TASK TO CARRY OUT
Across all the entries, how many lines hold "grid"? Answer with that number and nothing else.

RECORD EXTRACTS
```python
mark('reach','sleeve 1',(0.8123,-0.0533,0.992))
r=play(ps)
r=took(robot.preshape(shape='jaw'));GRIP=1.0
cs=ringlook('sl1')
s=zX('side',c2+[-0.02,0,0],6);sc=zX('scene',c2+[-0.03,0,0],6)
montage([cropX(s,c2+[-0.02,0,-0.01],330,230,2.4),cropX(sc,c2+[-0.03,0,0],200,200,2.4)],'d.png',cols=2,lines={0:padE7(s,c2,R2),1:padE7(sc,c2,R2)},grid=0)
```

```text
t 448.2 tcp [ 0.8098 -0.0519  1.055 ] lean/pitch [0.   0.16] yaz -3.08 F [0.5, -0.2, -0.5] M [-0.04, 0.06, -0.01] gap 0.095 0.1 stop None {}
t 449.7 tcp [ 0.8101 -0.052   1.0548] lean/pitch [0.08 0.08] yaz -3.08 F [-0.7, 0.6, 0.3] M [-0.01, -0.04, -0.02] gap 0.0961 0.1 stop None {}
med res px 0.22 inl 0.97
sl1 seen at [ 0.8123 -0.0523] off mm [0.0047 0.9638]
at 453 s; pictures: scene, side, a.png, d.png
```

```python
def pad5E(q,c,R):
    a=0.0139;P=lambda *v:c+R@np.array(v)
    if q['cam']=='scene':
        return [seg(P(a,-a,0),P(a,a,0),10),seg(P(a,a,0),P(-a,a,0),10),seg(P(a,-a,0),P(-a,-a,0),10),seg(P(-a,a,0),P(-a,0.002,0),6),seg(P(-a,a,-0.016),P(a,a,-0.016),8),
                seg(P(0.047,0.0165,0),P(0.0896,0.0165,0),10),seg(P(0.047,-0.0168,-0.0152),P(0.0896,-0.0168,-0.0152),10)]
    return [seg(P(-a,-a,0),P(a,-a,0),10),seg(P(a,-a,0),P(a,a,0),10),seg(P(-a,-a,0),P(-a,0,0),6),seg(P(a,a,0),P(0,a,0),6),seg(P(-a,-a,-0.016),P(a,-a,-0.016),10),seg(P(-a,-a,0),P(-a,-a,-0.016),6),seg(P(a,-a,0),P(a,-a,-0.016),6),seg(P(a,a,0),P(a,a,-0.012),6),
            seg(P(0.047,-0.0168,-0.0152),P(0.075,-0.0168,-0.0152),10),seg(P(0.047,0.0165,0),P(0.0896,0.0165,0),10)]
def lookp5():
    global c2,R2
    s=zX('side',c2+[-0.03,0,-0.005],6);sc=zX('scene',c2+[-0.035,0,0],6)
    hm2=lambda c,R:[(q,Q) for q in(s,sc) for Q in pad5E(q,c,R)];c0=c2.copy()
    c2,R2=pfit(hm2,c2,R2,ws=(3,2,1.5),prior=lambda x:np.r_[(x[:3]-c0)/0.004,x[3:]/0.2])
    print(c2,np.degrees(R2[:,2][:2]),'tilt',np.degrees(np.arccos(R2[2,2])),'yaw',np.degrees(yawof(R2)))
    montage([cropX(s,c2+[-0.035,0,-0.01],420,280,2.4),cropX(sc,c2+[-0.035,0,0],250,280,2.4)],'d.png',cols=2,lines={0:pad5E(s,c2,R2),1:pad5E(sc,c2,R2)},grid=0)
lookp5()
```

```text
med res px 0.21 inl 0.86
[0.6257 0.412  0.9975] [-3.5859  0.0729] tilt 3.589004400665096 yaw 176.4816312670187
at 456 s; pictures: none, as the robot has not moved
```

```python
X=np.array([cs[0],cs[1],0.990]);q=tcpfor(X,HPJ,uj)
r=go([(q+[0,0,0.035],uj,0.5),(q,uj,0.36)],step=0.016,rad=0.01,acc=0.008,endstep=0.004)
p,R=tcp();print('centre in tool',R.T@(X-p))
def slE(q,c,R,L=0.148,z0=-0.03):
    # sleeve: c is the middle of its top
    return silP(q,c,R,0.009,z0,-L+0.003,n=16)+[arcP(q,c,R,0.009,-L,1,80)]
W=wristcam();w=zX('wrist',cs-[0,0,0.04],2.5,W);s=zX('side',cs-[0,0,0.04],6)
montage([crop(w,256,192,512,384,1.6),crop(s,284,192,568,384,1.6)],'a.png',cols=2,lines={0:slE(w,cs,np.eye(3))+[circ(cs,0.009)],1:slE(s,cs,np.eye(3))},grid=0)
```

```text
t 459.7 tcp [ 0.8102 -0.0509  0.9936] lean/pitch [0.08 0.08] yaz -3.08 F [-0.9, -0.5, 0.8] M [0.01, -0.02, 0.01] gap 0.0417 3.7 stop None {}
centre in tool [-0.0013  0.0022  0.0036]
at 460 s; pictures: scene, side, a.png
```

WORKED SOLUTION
3